Pratiques funéraires : faut-il autoriser la résomation ?

Publié le 08/06/2018 • Par Gabriel Zignani • dans : Réponses ministérielles

Réponse du ministère de l’Intérieur : La législation actuelle n’accepte que deux modes de sépulture : l’inhumation et la crémation. Conformément à l’article R. 2213-15 du code général des collectivités territoriales et afin de respecter des considérations d’ordre hygiénique et sanitaire, le corps d’une personne décédée doit préalablement et obligatoirement être mis en bière, prohibant ainsi toute inhumation ou crémation sans cercueil.

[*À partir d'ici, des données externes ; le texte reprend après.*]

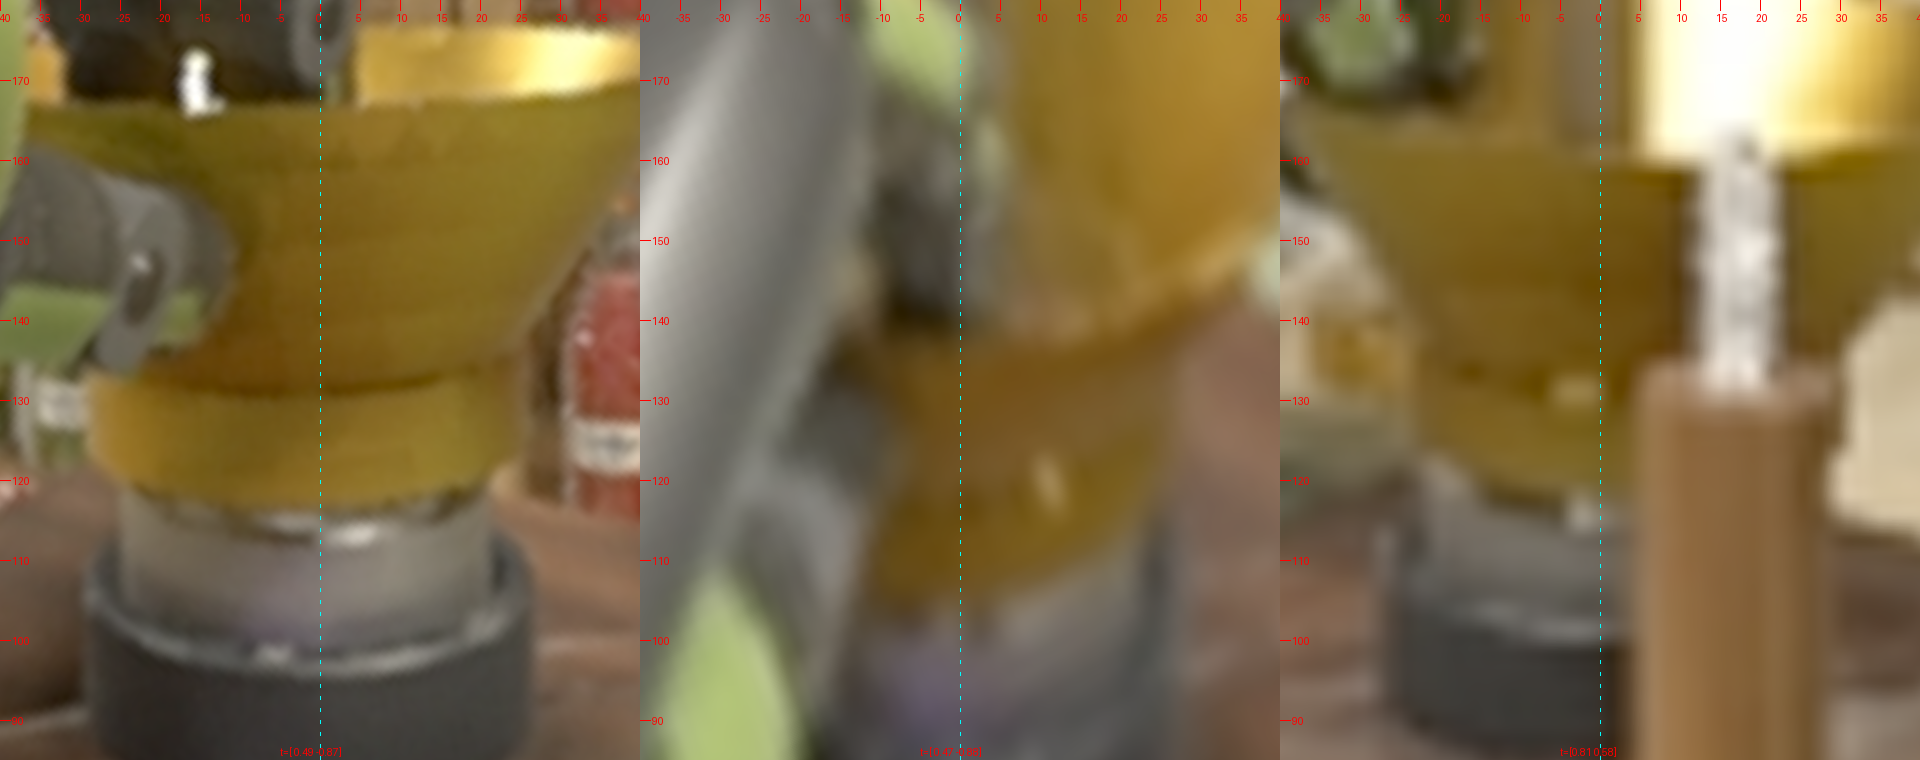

La résomation, mode de sépulture pratiqué dans différents pays d’Europe du Nord, au Canada ou en Australie, consiste à procéder à la dissolution par hydrolyse alcaline du corps d’une personne décédée, enveloppée d’un linceul en soie et plongée dans un bain.

En tant que technique alternative de traitement du corps des défunts, la résomation fait actuellement l’objet d’une réflexion approfondie dans le cadre d’un groupe de travail dédié au sein du Conseil national des opérations funéraires. Il conviendra, à l’issue de ces travaux qui traitent des enjeux éthiques, écologiques et économiques liés à ce nouveau procédé d’inhumation, d’envisager l’opportunité, et, le cas échéant, les modalités d’évolution du droit dans ce domaine.